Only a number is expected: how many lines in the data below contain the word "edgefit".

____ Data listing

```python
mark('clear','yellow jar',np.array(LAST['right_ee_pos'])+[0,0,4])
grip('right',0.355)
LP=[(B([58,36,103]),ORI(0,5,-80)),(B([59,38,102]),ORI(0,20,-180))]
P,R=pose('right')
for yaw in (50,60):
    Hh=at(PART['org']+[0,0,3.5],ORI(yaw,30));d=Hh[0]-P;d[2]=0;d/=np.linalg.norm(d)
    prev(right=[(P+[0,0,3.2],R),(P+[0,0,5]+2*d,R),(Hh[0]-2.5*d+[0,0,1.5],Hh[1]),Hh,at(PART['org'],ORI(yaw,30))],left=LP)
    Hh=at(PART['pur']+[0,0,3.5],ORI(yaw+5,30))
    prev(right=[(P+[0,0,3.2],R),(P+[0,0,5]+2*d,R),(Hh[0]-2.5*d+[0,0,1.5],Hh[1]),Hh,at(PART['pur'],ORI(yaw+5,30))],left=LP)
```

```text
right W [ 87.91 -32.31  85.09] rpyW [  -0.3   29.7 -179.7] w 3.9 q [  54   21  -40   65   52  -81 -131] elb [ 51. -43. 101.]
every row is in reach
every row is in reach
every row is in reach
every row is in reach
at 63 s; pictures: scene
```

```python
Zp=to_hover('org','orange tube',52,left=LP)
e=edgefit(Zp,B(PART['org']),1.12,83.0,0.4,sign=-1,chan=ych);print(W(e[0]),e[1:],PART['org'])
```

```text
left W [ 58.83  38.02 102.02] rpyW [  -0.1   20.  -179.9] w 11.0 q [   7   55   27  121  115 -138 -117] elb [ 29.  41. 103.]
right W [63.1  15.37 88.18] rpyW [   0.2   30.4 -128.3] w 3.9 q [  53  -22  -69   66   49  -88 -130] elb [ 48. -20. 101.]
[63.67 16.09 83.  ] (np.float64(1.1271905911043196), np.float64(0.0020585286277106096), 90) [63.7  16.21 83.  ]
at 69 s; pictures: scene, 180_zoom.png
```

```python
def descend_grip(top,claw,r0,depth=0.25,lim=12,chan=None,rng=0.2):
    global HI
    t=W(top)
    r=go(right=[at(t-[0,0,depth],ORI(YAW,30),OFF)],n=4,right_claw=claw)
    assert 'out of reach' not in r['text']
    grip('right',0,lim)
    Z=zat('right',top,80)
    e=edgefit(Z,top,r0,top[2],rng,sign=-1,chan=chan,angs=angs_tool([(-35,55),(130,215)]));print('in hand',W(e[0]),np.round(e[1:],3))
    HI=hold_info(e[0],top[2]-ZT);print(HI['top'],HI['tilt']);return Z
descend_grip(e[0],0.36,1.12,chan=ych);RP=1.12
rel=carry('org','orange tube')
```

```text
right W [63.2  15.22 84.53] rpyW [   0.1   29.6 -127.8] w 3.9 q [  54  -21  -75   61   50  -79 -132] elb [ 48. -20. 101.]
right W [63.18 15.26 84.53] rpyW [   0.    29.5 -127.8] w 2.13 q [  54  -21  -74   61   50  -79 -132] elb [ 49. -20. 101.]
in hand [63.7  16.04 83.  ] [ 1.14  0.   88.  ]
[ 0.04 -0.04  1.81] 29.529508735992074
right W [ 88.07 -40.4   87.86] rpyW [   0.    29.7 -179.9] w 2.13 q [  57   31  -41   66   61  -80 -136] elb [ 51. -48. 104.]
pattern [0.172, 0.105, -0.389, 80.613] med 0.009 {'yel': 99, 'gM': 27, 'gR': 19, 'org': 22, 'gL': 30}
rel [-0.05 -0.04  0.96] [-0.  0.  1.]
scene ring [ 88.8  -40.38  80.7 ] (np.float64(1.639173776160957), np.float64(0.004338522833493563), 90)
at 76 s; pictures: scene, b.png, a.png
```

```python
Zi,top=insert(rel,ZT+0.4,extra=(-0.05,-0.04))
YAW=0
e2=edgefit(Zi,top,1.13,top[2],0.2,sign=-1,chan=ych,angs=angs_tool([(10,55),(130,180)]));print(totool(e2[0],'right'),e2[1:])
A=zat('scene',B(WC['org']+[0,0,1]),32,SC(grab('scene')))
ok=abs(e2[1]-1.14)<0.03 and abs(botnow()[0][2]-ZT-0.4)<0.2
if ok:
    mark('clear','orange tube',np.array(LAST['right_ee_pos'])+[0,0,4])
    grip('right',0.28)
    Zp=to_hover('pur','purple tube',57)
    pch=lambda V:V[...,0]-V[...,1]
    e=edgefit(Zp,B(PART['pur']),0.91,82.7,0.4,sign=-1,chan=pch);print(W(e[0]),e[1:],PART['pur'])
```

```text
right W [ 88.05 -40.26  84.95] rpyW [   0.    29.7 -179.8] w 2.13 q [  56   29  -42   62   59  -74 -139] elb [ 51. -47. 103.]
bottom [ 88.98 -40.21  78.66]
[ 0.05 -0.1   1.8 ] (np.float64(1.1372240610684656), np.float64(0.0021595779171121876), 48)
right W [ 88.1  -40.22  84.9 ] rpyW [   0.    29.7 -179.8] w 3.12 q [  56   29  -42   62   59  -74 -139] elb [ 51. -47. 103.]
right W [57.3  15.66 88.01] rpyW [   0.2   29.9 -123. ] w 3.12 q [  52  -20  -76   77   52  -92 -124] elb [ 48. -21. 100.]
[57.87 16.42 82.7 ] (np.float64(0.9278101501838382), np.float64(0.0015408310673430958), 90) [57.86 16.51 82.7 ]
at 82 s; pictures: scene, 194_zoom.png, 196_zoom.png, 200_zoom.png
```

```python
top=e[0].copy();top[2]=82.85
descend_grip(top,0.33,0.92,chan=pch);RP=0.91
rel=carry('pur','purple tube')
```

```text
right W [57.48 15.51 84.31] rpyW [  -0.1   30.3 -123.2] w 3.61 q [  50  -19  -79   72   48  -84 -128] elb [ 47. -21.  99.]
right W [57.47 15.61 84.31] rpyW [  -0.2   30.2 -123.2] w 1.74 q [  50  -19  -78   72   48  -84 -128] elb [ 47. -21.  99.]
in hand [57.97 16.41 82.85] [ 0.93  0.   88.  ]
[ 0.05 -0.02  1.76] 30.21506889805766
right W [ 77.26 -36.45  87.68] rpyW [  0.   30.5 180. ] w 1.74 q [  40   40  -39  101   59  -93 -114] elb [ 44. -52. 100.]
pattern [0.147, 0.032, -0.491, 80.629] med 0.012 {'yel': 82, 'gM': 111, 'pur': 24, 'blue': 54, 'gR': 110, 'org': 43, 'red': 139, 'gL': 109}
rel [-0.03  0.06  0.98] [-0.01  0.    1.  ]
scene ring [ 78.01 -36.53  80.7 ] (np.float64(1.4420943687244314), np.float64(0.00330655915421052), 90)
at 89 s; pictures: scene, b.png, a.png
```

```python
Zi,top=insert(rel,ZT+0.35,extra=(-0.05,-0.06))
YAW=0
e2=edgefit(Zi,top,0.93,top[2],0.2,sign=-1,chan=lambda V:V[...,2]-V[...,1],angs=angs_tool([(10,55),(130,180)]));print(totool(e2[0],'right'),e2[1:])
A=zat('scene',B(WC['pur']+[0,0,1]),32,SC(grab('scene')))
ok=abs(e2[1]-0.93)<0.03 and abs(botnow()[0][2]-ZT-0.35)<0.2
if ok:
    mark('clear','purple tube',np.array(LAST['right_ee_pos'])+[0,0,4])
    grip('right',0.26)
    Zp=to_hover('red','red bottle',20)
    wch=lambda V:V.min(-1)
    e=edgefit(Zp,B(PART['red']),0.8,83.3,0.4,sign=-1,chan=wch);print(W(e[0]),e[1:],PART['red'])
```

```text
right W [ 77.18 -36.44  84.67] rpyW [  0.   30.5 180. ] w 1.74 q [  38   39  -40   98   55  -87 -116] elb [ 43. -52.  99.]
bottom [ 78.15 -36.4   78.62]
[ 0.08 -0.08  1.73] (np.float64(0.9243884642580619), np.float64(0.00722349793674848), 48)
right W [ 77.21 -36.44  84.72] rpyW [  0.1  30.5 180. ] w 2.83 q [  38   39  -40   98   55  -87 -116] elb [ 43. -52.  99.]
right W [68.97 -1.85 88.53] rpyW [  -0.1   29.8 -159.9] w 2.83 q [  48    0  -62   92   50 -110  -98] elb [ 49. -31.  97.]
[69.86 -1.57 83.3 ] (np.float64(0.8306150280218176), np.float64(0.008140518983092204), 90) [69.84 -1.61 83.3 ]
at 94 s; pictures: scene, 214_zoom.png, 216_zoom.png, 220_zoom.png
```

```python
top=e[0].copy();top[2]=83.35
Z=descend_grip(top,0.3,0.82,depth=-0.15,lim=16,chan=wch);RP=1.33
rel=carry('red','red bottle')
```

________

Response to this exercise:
6